Entretien avec le candidat Mouhamed Tchassona Traoré

Entretien avec  le candidat Mouhamed Tchassona Traoré

Dans le cadre de l’initiative sur l’élection présidentielle au Togo, WATHI est allé à la rencontre de Mouhamed Tchassona Traoré, candidat du Mouvement citoyen pour la démocratie et le développement (MCD). Dans cet entretien, il évoque son parcours et son engagement politique et revient sur les mesures phares de son programme.

 

Le parcours du candidat 

Je me suis engagé politiquement sur les bancs de l’école déjà dans les années 1980. Déjà à cette période, j’avais une position assez diamétralement opposée au régime du Rassemblement du peuple Togolais (RPT) au lycée de Sokodé où je refusais de participer aux groupes d’animation pour accueillir le Général Eyadema. J’ai été sollicité pour diriger la jeunesse du régime à travers le mouvement «  Jeunesse du rassemblement du peuple togolais (JRPT) », offre que j’ai refusée, ne me sentant pas dans cette posture. A l’Université, étant le président de l’amicale des ressortissants de Tchaoudjo, des propositions m’ont également été faites allant dans le même sens.  Mais, je suis resté une personne libre dans ma tête.

J’ai fait mes premiers pas dans la politique durant les années 90  après l’avènement du multipartisme dans le Parti de l’action pour la démocratie (PAD) dirigé par Francis Ekon avant de démissionner et de rejoindre le Parti pour la démocratie et le renouveau (PDR) en 1998. Au sein de ce parti, j’ai occupé le poste de président de la commission politique jusqu’à 2006 année à laquelle j’ai créé ma propre formation politique avec des amis qui partageaient les mêmes conviction.

Depuis la création du Mouvement citoyen pour la démocratie (MCD), nous avons pris part à toutes les élections sauf les législatives de 2018 que nous avons boycotté. En 2010, notre parti avait soutenu un candidat du Comité d’action pour le renouveau. En 2015, nous avons fait nos premiers pas en tant candidat et nous rééditons cela cette année.

Mon ambition de vouloir être président de la République 

Chaque parti politique est d’abord fondé sur un idéal, une vision et un projet.  Les partis politiques ont pour vocation d’aller aux élections pour proposer leur projet. C’est pour cette raison que nous nous portons candidat pour ce rendez avec les compatriotes pour leur exposer notre vision du Togo.

Quel que soit ce qu’on dit sur le système qui organise les élections, ce n’est pas tant les conditions d’organisation qui font l’élection, mais c’est beaucoup plus l’adhésion de la population, sa propension à réagir et à s’adapter aux difficultés et à les transcender.   Nous avons foi que les Togolais qui ont soufferts depuis des années pourront faire ce saut qualitatif le 22 février 2020 pour porter leur choix sur des candidats comme nous qui avons des projets et une vision pour ce pays et pouvoir le sortir définitivement de l’ornière.

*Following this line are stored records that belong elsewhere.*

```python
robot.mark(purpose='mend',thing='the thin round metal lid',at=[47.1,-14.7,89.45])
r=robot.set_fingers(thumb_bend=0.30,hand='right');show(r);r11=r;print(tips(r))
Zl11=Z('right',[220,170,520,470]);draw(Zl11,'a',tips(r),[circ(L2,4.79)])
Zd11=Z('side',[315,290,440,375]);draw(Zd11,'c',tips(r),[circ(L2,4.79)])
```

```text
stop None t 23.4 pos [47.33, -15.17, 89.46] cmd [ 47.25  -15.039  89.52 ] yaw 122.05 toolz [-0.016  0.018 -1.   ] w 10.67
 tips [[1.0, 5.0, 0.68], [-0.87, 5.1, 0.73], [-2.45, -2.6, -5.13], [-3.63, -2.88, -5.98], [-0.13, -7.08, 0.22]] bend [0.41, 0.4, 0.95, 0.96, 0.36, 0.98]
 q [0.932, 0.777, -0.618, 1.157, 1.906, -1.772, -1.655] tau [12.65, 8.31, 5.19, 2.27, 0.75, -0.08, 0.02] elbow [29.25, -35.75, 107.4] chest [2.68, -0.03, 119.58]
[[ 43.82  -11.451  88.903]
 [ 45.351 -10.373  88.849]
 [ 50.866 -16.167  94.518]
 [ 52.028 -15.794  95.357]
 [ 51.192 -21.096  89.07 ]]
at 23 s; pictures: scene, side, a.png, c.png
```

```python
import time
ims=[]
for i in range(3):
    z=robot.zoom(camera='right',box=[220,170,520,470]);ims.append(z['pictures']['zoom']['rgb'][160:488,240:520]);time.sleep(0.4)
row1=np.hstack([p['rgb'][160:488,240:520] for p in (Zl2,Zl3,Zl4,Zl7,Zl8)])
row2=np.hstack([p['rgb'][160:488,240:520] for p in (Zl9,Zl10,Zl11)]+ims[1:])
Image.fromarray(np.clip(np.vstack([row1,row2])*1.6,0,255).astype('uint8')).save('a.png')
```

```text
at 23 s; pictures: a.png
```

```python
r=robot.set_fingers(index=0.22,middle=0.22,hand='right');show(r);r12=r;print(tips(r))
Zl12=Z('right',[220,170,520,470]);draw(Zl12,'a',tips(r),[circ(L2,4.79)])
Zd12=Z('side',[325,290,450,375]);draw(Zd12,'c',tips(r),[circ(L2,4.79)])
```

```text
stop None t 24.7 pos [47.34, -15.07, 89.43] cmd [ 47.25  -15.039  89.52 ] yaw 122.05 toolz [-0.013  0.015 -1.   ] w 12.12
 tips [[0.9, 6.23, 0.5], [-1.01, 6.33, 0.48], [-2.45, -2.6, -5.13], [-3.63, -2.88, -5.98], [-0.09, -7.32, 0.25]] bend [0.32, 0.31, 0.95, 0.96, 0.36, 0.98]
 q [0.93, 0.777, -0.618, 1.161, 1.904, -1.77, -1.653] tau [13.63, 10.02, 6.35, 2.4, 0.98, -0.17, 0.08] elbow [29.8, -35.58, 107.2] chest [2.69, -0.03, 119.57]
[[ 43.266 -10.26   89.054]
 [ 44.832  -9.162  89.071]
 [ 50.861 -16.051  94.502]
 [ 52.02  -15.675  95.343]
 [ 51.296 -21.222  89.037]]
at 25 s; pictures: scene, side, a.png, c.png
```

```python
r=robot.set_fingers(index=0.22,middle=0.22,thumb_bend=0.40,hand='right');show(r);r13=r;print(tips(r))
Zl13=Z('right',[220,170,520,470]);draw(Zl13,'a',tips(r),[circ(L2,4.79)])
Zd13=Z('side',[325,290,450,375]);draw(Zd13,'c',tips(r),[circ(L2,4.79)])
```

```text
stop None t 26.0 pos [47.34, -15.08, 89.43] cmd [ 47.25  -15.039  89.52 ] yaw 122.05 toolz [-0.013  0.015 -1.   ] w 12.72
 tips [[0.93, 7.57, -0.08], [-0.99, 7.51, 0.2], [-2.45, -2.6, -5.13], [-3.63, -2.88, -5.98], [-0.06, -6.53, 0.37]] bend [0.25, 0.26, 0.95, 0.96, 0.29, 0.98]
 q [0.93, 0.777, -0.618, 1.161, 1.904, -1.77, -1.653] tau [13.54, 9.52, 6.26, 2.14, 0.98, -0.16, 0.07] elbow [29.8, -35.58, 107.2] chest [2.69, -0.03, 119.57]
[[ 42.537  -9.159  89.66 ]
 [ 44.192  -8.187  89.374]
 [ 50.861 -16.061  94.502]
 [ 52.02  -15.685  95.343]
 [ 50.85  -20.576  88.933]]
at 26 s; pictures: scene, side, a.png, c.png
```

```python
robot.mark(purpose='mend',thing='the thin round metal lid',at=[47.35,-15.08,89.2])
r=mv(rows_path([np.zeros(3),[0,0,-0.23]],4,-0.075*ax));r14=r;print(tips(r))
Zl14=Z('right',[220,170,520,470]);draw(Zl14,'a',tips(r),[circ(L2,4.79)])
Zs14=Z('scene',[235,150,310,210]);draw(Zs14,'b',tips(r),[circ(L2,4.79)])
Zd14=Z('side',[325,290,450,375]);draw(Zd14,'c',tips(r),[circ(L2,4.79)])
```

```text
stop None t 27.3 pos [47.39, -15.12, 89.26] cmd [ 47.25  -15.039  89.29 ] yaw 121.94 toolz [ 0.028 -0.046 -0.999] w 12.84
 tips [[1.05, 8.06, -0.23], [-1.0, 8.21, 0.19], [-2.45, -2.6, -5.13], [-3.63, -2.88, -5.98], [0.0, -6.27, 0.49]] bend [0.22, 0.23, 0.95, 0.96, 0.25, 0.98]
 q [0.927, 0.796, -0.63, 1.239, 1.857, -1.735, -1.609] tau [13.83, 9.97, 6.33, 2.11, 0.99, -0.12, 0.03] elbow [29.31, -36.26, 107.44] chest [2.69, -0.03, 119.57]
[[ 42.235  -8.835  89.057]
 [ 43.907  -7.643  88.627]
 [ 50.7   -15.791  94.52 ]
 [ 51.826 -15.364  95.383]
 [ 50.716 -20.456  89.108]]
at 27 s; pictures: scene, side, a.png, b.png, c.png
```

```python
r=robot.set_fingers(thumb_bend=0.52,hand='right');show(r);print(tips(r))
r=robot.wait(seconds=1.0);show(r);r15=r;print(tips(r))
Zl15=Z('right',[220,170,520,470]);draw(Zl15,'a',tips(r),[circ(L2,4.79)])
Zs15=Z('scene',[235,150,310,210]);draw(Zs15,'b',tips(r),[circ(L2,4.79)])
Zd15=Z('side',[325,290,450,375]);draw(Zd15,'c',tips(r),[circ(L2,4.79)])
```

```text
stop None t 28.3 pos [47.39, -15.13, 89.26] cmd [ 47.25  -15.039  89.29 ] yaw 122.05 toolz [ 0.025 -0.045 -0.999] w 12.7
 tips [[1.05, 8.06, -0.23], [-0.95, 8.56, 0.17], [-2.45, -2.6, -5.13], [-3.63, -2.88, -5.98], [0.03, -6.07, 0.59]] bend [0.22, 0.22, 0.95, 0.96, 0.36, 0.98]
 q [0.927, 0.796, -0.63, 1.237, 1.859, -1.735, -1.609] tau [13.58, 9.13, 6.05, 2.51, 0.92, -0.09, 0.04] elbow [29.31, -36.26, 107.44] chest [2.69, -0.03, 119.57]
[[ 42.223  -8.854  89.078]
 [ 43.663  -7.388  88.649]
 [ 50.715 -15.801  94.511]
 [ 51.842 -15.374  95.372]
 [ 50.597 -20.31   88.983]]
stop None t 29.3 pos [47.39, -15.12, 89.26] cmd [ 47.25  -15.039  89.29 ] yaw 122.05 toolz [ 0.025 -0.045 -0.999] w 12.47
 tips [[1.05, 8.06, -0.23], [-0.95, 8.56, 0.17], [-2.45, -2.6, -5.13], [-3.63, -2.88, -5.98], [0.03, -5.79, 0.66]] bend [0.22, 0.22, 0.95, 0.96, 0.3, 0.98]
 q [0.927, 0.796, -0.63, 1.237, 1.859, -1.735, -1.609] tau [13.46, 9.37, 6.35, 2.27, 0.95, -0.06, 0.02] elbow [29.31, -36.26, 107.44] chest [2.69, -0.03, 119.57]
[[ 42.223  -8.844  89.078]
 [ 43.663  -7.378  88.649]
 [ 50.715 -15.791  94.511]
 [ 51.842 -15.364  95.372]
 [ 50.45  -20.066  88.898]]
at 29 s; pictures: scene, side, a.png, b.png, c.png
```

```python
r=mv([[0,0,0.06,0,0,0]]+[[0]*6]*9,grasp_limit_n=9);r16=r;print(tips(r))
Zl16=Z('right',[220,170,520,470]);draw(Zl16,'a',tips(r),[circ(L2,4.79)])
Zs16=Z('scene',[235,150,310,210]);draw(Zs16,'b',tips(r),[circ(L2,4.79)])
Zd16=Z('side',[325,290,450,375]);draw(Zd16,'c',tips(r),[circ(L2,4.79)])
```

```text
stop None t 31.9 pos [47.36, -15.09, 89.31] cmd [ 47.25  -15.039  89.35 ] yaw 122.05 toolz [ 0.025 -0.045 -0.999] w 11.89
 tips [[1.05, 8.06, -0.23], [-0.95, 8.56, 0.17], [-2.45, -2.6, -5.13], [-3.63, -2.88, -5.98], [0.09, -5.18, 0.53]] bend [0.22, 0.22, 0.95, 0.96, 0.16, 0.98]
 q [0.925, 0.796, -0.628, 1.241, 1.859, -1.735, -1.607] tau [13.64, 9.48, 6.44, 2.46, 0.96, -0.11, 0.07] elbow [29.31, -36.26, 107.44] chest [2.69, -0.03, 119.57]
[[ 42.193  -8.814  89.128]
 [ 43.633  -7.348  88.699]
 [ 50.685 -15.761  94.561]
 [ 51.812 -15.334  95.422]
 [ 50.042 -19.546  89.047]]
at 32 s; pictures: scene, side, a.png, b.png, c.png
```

Les mesures phares de mon programme

  • L’éducation

Le système éducatif hérité de la colonisation doit être repensé de fond en comble. Si les Togolais nous accordent leur confiance, nous allons mettre en place des centres de formations expérimentaux pour les apprenants du primaire. Nous allons expérimenter le système suisse et allemand qui consiste à faire suivre un élève par le même enseignant du CP1 au CM2. L’enseignant sera secondé par des conseillers en orientation scolaire de telle sorte que durant les 6 années de primaire, qu’on puisse déjà détecter chez l’enfant les prédispositions qu’il développe pour pouvoir l’orienter utilement dans sa vie future.

Au niveau du secondaire, au lieu de maintenir les collèges d’enseignement généraux, il faut mettre en place des centres de formations techniques et professionnelles pour permettre à ceux qui ne peuvent pas évoluer dans l’enseignement général et qui ont des prédisposions techniques d’être orientés vers ces centres. Il en est de même pour l’enseignement supérieur en  mettant un accent particulier sur les filières techniques pour  minimiser l’impact du chômage.

  • L’emploi des jeunes

Dans le secteur public, Il faut faire des états généraux de l’administration. Il y a aujourd’hui des centaines de fonctionnaires qui, bien qu’ils soient admis à la retraite, continuent de travailler dans l’administration. Il faut « dégager » ce monde pour faire de la place aux jeunes dans les limites qui respectent le point de convergence au niveau de l’UEMOA.

Le second niveau consiste à dépoussiérer le code du travail. Le recrutement doit se faire selon un équilibre ethnique et régional au niveau des trois piliers de l’État. Au niveau de la fonction publique, il faut revoir les types de contrats, il faut initier des contrats à durer déterminées et recruter les bonnes personnes aux bons postes. Si nous sommes au pouvoir, aucune personne ne peut prétendre au poste de préfet ou de secrétaire général , si elle ne justifie pas d’une formation  à l’École nationale de l’administration.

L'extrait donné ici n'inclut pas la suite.